金鑚神社(かなさなじんじゃ、金鑽神社)は、埼玉県児玉郡神川町字二ノ宮にある神社。式内社(名神大社)、武蔵国五宮(一説に二宮)。旧社格は官幣中社で、現在は神社本庁の別表神社。
概要
関東平野西縁、埼玉県北西部に立つ御獄山(標高343.4メートル)山麓に鎮座し、社殿後背の御室山(御室ヶ獄)を神体山として祀る。山を神体山とするため、社殿には本殿は設けないという古代祭祀の面影を残すことで知られる。また、「武州六大明神(武蔵六所大明神)」の一社にも数えられる神社である。
境内では、参道脇に建つ多宝塔が国の重要文化財に指定されている。また、御獄山の中腹にある「鏡岩」は国の特別天然記念物に指定されている。
社名
社名「金鑚(かなさな)」は、砂鉄を意味する「金砂(かなすな)」が語源であると考えられている。神流川周辺では刀などの原料となる良好な砂鉄が得られたと考えられており、御嶽山からは鉄が産出したという伝承もある。文献では当社について「金佐奈」と見えるが、「かなすな」がこの「かなさな」に転訛したとされ、表記は「金鑽(貝の上の字が先)」のち「金鑚(貝の上の字が夫)」と変遷して、近代以降は「かなさら」とも読むようになったとされる。
上とは別に、砂鉄の採集地である「鉄穴(かんな)」を意味するとする説もある。
祭神
祭神は次の3柱。
主祭神
天照大神(あまてらすおおかみ)
素戔嗚尊(すさのおのみこと)
配祀神
日本武尊 (やまとたけるのみこと) - 第12代景行天皇の皇子。
祭神について、『神道集』では「金鑽大明神」と記して本地仏を弥勒菩薩とする。また『風土記稿』では、祭神を金山彦神として素戔嗚尊の別名とする別説を挙げる。
境内
社殿
境内の主要社殿は拝殿・中門からなり中門の背後には一般の神社に見られる本殿がなく、神体山とする御室山(御室ヶ獄)を直接拝するという形式を採っている。旧官幣社・国幣社でこのように本殿を設けない古例を採るのは、他に長野県の諏訪大社・奈良県の大神神社のみである。

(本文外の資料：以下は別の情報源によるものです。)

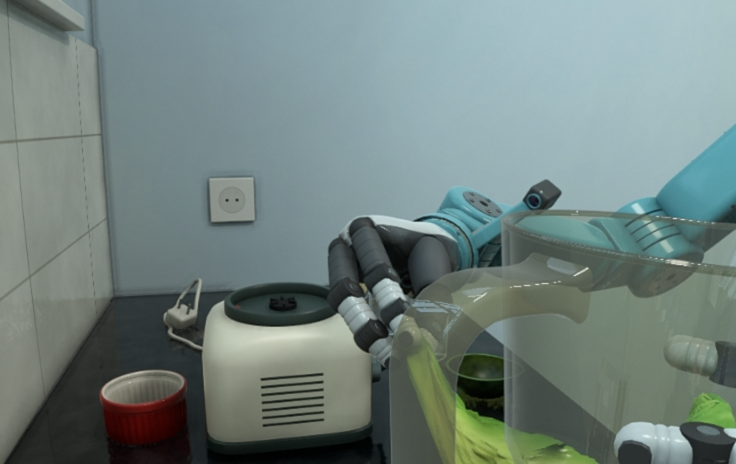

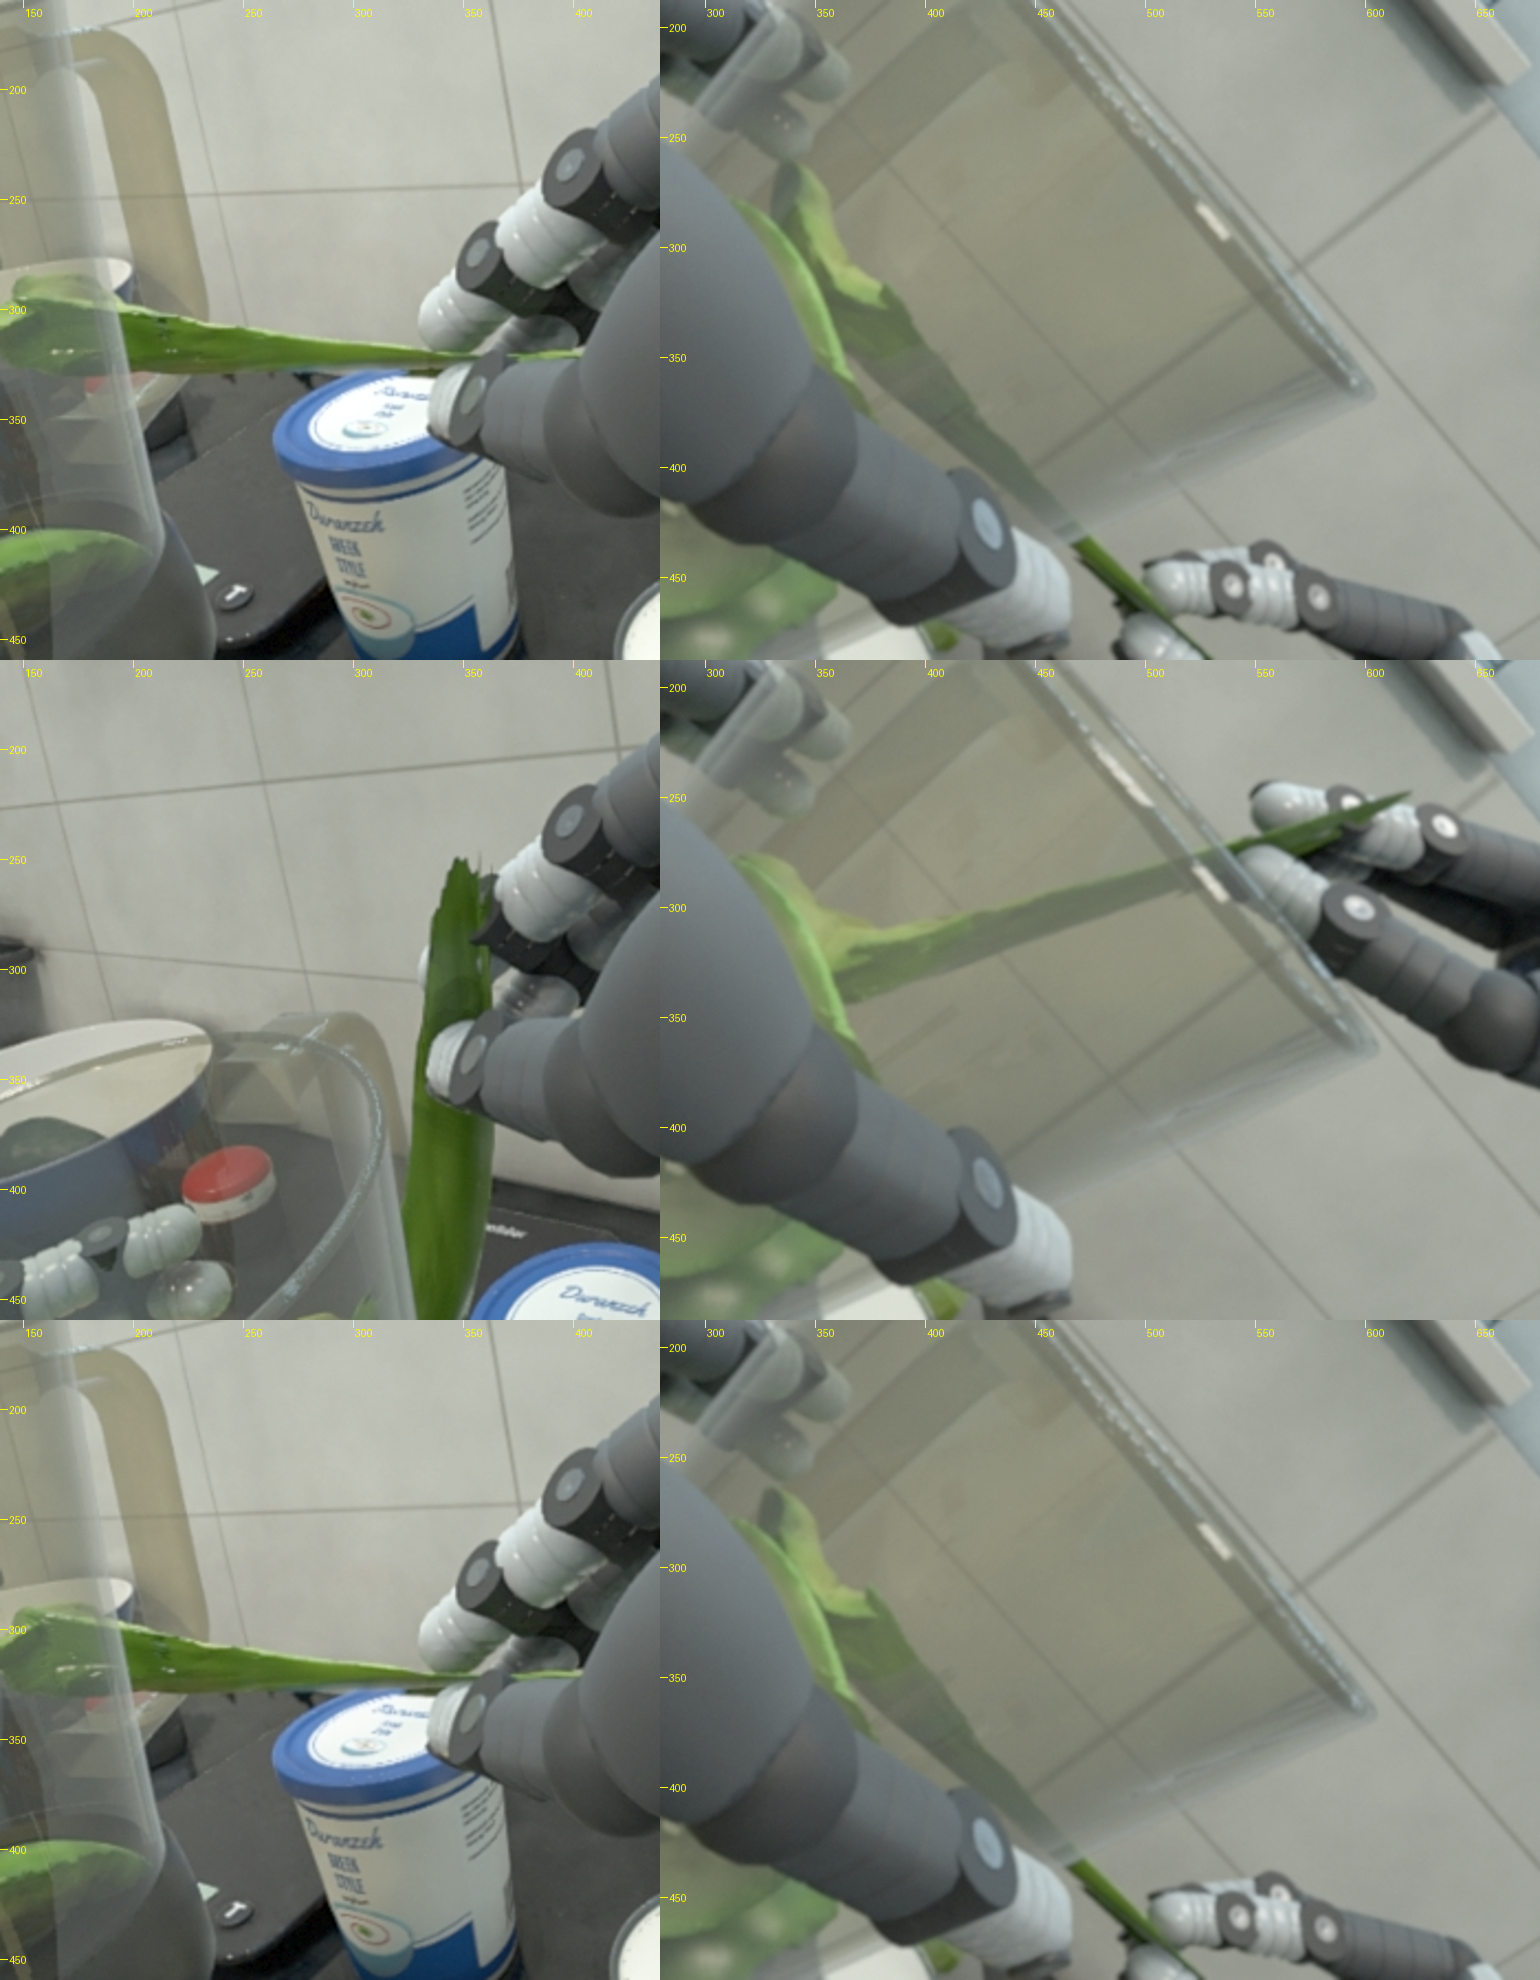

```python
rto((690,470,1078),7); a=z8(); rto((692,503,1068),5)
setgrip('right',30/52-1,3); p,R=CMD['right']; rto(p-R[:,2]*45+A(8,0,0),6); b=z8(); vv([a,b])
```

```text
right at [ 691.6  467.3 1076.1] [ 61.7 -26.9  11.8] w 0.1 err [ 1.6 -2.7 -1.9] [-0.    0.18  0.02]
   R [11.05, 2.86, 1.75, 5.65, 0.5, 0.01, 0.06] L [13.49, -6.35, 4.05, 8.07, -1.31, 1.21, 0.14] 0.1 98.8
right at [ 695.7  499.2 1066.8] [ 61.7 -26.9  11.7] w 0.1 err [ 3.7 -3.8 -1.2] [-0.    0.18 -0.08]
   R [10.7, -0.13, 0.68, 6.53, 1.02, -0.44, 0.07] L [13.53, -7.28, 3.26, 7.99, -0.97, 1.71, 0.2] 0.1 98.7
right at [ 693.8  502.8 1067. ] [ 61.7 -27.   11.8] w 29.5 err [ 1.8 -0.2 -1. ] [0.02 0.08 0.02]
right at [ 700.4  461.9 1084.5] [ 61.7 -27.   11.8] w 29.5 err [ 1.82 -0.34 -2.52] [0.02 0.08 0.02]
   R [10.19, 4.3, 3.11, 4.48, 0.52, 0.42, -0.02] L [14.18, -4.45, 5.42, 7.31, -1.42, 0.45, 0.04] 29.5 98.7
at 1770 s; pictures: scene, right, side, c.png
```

境内入口付近に建つ多宝塔は、室町時代後期の天文3年(1534年)の建立。方三間の杮葺、初層方形、上層円形平面の二重塔婆である。塔本体の高さは13.8メートルで、相輪の高さは4メートルになる。心柱の墨書には「天文三甲午八月晦日、大檀那阿保弾正全隆」として、天文3年に阿保全隆から寄進された旨が記されている。建立時期が明確であり、当地付近を拠点とした阿保氏(安保氏)との関連を示す遺構になる。この多宝塔は国の重要文化財に指定されている。
祭事
金鑚神社で年間に行われる主な祭事は次の通り。
福迎祭(1月3日)
筒粥神事(1月15日)
例祭(4月15日)
水口祭(5月辰日)
元森神社例祭(秋尽祭)(10月19日)
旧社地と伝える元森神社から御室山をほめる「山ぼめの神事」で、「カナサナのお山はよいお山、アラ美しい山、アラ木の生い茂る山」と3回唱え、柏手を打って遥拝を行う。
火金鑚祭(11月23日) - 懸税神事を行う。
以上のほか、大國魂神社の例大祭(くらやみ祭)には当社も参加している。
文化財
重要文化財(国指定)
多宝塔 - 室町時代後期、天文3年(1534年)の造営。三間多宝塔、こけら葺。明治45年(1912年)2月8日指定。
特別天然記念物(国指定)
御岳の鏡岩 - 昭和15年8月30日に国の天然記念物に指定、昭和31年7月19日に国の特別天然記念物に指定。
現地情報
所在地
埼玉県児玉郡神川町字二ノ宮750
交通アクセス
本庄駅(JR東日本高崎線)または丹荘駅(JR東日本八高線)から、朝日バスで「新宿」バス停下車
下車後、「新宿」交差点から国道462号を東へ徒歩約20分。